The constraint of ‘doing the right thing,’ for example, limits our efforts to solutions that progress towards the ‘right’ problem solution. Not every solution to a customer problem, for example, is the ‘right thing’. We could be building something that sounds great, but no customer would ever operate that way or do what we want them to do. The idea may be great, but have nothing to do with our company. Is it a ‘good’ long term business model? Is it ‘right?’ Many of the companies I have worked with have invested millions on long 2 year horizons only to find that at the end of the rainbow, the solution is not ‘right’ anymore … and maybe wasn’t right from the beginning. If the answer is ‘this is not the right problem or solution’, then let’s redirect those efforts. Time to pivot.

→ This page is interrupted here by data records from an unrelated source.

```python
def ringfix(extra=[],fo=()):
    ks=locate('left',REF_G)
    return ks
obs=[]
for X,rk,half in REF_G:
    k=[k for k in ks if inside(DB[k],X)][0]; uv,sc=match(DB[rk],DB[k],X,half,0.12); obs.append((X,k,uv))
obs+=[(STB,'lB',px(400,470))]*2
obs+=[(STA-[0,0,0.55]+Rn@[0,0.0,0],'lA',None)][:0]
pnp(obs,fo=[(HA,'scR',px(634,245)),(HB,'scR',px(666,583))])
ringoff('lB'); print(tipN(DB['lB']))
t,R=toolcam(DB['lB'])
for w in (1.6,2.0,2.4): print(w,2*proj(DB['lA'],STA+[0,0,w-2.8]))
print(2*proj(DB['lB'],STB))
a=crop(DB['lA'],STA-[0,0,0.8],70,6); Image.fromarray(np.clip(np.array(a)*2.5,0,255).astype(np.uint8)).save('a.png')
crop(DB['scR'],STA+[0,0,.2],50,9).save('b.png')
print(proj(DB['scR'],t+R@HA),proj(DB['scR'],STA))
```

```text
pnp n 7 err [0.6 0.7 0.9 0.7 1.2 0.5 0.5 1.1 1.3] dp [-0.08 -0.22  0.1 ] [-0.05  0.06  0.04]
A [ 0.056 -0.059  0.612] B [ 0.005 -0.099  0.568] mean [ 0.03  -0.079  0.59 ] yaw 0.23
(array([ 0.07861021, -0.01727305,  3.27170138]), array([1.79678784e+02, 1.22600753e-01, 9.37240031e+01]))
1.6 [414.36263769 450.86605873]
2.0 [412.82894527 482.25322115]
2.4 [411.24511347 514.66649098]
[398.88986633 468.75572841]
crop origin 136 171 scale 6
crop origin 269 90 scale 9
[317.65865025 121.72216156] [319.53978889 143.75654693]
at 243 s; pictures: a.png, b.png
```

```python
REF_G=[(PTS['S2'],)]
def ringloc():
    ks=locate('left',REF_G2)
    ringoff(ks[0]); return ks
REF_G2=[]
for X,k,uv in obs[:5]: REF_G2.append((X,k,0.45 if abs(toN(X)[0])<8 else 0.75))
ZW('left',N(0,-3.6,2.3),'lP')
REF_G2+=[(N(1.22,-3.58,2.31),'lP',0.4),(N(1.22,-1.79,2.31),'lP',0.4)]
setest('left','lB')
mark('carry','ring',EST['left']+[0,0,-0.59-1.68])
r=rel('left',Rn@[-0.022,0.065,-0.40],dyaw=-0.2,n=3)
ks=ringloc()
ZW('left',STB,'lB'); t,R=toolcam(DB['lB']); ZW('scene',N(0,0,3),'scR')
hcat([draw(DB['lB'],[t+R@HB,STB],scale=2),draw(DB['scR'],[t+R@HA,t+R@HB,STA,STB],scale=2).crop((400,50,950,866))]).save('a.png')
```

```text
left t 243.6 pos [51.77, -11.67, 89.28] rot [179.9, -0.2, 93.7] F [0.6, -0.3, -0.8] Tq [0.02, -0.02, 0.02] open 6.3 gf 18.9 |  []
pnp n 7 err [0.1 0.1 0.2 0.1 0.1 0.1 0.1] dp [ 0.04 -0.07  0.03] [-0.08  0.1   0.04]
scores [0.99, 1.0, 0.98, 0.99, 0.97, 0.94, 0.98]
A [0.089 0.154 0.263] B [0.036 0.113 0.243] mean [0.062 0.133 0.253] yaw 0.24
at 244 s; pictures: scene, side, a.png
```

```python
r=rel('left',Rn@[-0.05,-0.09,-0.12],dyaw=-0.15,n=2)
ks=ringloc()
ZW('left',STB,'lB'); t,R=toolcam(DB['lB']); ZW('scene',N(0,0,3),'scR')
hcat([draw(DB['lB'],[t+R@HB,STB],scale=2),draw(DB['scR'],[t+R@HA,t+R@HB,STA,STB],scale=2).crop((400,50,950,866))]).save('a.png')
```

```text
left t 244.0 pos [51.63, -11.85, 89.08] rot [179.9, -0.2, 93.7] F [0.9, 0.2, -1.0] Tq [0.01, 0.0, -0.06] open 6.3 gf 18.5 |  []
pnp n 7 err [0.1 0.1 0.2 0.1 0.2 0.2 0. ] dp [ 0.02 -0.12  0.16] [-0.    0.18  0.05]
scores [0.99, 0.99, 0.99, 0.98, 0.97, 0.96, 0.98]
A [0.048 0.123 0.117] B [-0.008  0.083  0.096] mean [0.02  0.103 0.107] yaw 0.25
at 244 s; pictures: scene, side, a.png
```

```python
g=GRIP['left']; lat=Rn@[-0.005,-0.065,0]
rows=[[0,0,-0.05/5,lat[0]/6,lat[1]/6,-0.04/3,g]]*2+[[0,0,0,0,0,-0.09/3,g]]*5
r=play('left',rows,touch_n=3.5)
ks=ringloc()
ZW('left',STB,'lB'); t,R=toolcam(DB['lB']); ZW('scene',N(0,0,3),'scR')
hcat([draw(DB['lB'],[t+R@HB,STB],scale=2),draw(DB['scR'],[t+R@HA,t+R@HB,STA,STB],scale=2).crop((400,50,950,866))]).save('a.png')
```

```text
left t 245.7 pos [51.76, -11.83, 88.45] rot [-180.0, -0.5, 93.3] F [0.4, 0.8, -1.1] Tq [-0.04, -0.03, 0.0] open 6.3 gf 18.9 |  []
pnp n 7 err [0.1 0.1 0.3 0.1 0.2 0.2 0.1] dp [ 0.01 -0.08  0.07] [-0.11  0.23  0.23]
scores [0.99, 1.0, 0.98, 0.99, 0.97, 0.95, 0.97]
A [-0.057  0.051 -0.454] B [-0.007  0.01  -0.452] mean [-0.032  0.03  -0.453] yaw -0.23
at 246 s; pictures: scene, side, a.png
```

The constraint of ‘doing what works’ also limits our infinite possible solutions by focusing on what we can actually accomplish given our assets and capabilities, but also looks to get us to an outcome as quickly as possible to drive validated learnings through real results. Generally, we try to deal with the infinite number of possibilities in doing what works as market and our environment changes daily in unpredictable ways, by taking the shortest route to delivery to test our theories and adjust. Doing what works implies constant measurement to determine if what we are building is, in fact, working. Additionally, what we have done in the past may have worked then, but may not be working today. We never stop asking if the right thing that we built is working.
Finally, being kind also imposes limitations to our infinite routes to changing the world. A) It focuses our efforts on empathy with our users (both internal and external), and B) drives us towards ethical outcomes. There are additional benefits including better solutions. For example, let’s assume we are building search capability for our website. We need to consider who we are serving as we build software. If our customer is a mother of 3, her motivations, fears, hopes and dreams will dictate what we need built. Her desires for improving the lives of her children, her work, etc., will give insight to search terms we can anticipate in an effort to serve her better and with kindness. By contrast, if she is single, no children, and working as a developer or IT decision-maker, her motivations are quite different, and the search terms for our site may be very technical or detailed in nature. Regardless where our user is in her life, empathy informs our ability to build the right thing that works for her. This principle also impacts how our teams operate. We want to bring strong opinions to the table, but we must hold them with an ‘open hand’ willing to let them go when the team must pivot or decide between contrary approaches.
While we can dig into these things in much more detail, what fascinates me here is how they help us unleash the infinite to solve problems that themselves have infinite variance. Even within the fences of these guidelines, we have tremendous flexibility to exercise individual creative energy to challenge convention, offer new approaches, and maybe even change the world.